31 Maggio 2014
Fate discepoli tutti i popoli
Commento al Vangelo della Solennità dell’Ascensione del Signore a cura di Carmela Pietrarossa. Domenica 1 giugno 2014
Andate dunque e fate discepoli tutti i popoli, battezzandoli nel nome del Padre e del Figlio e dello Spirito santo (Mt 28, 19).
Oggi la Chiesa celebra la 48a giornata mondiale delle Comunicazioni sociali, buona occasione per rinnovare e riattualizzare l’impegno missionario dei credenti attraverso l’utilizzo dei mass media.
Il messaggio diffuso da Papa Francesco per questa circostanza ha per tema: la “Comunicazione al servizio di un’autentica cultura dell’incontro”, con spunti di riflessione che, parafrasando l’imperativo evangelico dell’Andare, stimolano a donare se stessi agli altri, testimoniando “una Chiesa che sia casa di tutti”.
Nel Vangelo di questa domenica, infatti, il Signore prima di ascendere al cielo, chiede ai suoi, che ancora dubitavano, di mettersi in cammino facendo discepole tutte le genti, battezzandole e trasmettendo loro gli insegnamenti da lui appresi. Battezzare non è altro che essere immersi nell’amore trinitario per diventarne, poi, testimoni attraverso la cultura dell’incontro, come ci ricorda il Papa. Quest’ultima “richiede che siamo disposti non soltanto a dare, ma anche a ricevere dagli altri. I media possono aiutarci in questo, particolarmente oggi, quando le reti della comunicazione umana hanno raggiunto sviluppi inauditi. In particolare internet può offrire maggiori possibilità di incontro e di solidarietà tra tutti, e questa è una cosa buona, è un dono di Dio”.
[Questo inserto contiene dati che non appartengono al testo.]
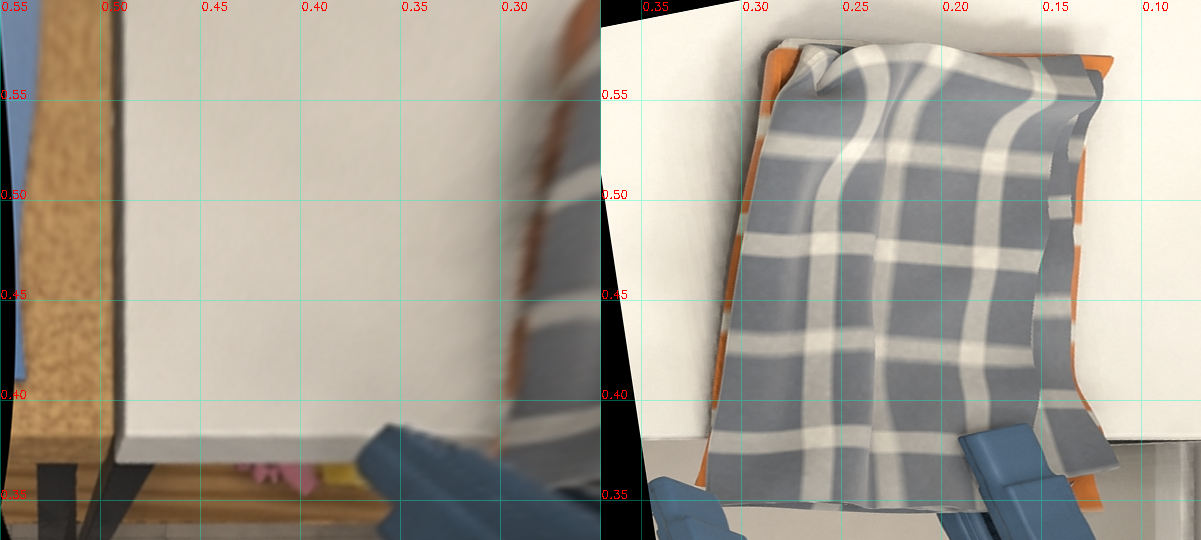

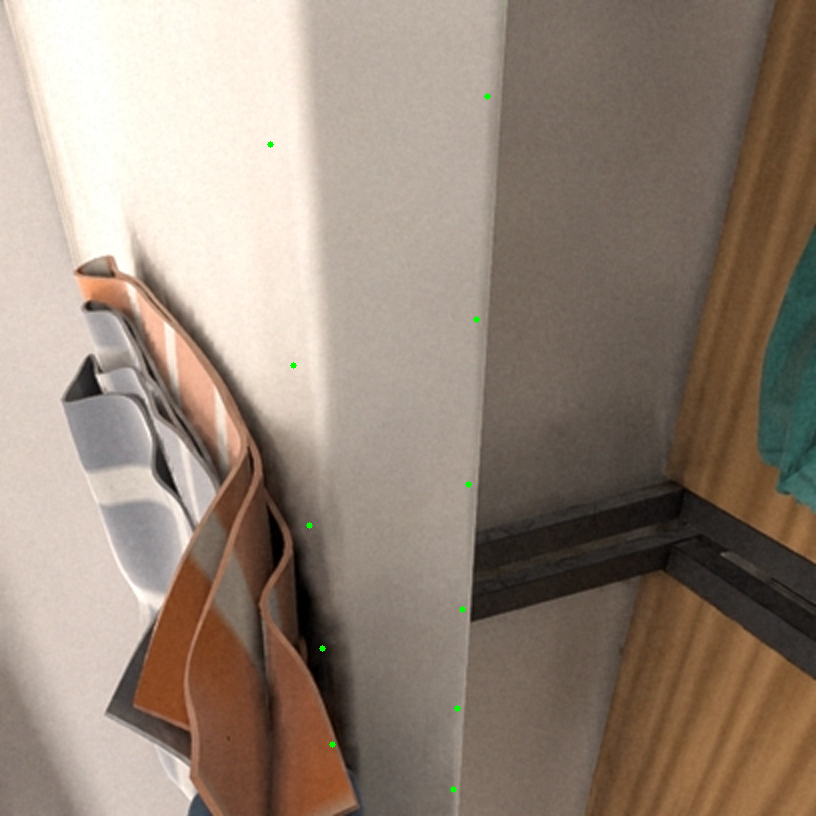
Comunicare con i media, però, non significa alienarsi o crearsi un mondo virtuale di prossimità; “Dunque, che cosa ci aiuta nell’ambiente digitale a crescere in umanità e nella comprensione reciproca?”, continua il Papa, “dobbiamo recuperare un certo senso di lentezza e di calma. Questo richiede tempo e capacità di fare silenzio per ascoltare. Abbiamo anche bisogno di essere pazienti se vogliamo capire chi è diverso da noi: la persona esprime pienamente se stessa non quando è semplicemente tollerata, ma quando sa di essere davvero accolta”. Accoglienza, dunque, non tolleranza dell’altro; ascolto, non imposizione delle nostre idee; calma, non agitazione senza posa.
Inoltre, “Non basta passare lungo le “strade” digitali, cioè semplicemente essere connessi: occorre che la connessione sia accompagnata dall’incontro vero. Non possiamo vivere da soli, rinchiusi in noi stessi. Abbiamo bisogno di amare ed essere amati. Abbiamo bisogno di tenerezza”.
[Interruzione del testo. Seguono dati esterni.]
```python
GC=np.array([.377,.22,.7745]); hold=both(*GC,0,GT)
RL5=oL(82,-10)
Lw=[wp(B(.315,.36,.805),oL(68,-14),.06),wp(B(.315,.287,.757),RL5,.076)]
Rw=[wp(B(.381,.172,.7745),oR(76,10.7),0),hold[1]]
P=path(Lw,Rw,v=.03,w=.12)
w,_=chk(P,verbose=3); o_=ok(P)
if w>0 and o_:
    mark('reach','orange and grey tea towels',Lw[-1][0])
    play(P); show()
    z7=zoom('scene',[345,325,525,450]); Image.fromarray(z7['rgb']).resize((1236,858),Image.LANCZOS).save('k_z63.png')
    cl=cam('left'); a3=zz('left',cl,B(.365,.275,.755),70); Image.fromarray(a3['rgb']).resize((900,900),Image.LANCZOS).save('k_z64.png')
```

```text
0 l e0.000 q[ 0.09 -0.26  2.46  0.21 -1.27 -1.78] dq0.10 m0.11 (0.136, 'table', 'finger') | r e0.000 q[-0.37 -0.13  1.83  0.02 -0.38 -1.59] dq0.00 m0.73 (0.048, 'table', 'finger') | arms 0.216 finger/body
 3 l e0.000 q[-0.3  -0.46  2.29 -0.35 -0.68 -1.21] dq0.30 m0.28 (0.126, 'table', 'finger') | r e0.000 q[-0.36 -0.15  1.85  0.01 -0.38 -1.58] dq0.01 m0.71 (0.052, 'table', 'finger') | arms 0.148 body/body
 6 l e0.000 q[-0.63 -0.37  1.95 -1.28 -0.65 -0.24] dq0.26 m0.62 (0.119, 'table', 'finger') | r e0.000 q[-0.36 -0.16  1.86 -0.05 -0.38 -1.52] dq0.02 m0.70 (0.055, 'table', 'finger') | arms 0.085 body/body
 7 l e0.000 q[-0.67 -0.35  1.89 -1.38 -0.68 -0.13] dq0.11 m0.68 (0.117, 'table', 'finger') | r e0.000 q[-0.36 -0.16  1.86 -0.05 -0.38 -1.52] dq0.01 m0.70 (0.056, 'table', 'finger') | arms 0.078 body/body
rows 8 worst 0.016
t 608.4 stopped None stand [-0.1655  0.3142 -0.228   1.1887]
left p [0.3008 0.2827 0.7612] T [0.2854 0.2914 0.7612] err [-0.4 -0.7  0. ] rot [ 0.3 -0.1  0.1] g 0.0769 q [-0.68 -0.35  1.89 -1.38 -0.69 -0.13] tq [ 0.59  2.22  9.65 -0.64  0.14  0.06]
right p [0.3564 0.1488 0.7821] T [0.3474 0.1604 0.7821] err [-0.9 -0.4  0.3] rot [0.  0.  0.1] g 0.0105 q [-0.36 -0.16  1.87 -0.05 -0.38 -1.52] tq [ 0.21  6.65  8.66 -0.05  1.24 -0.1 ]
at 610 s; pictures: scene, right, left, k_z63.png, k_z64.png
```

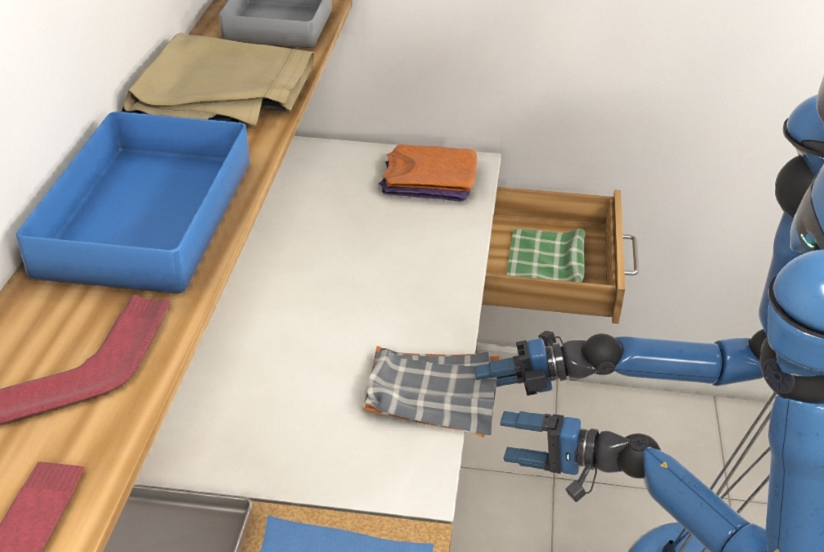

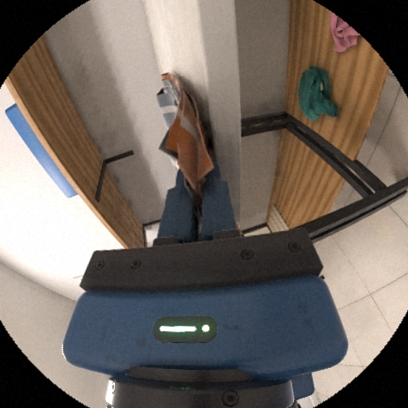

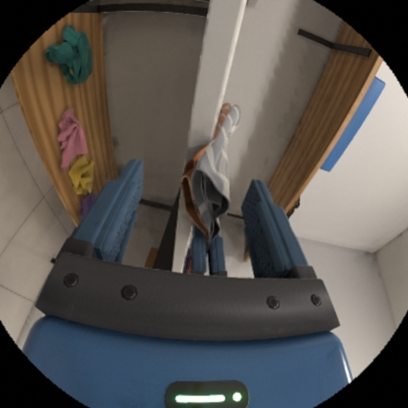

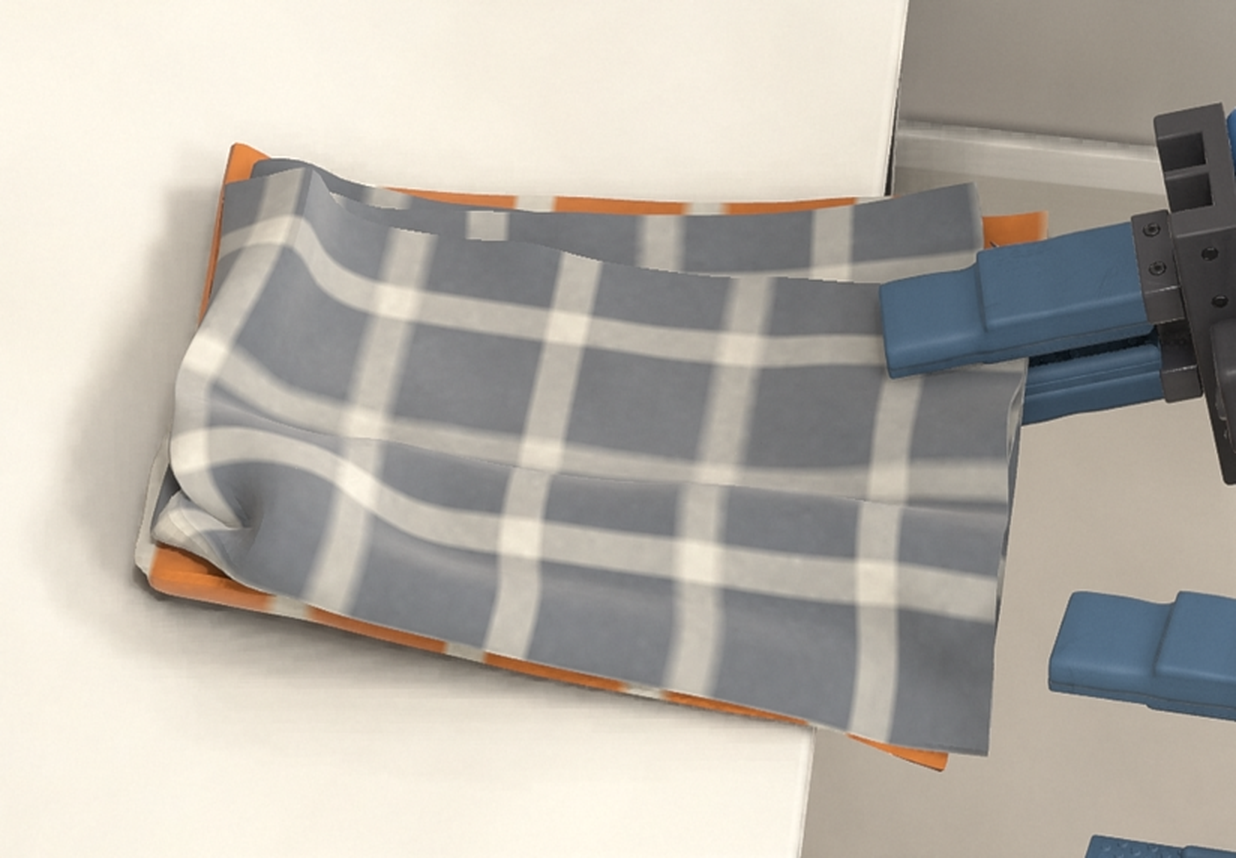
“Dialogare”, inoltre, “significa essere convinti che l’altro abbia qualcosa di buono da dire, fare spazio al suo punto di vista, alle sue proposte. Dialogare non significa rinunciare alle proprie idee e tradizioni, ma alla pretesa che siano uniche ed assolute”.
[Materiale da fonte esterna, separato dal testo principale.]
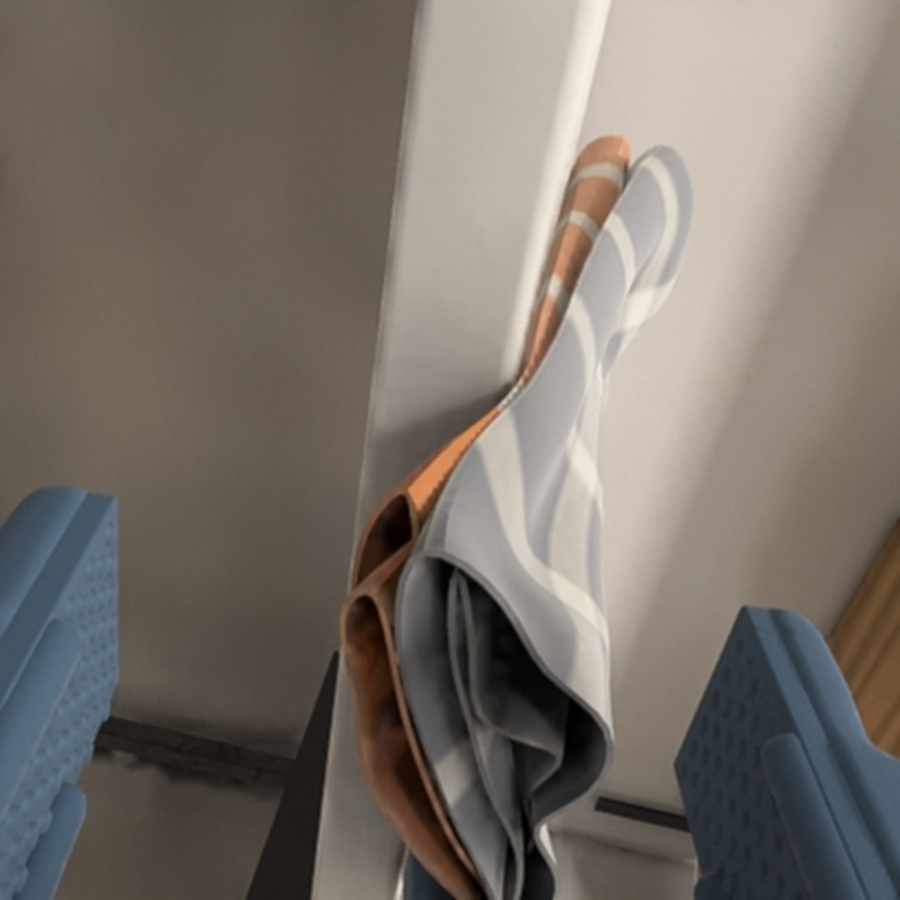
In questo dialogo non siamo soli, Gesù ascende, ma rimane dentro di noi per sempre, promettendoci la forza dello Spirito Santo per rendergli testimonianza (At 1,8 I lettura).
Con S. Paolo chiediamogli di illuminare gli occhi della nostra mente per comprendere a quale speranza ci ha chiamati (Ef 1,18), sposando, realmente, la cultura dell’incontro, che non può assolutamente limitarsi a concludere un messaggio o un dialogo con l’abuso di espressioni del tipo “tvb” o “tvtb”; l’amore richiede testimonianza e condivisione, senza le quali è retorica che non giova a niente e a nessuno.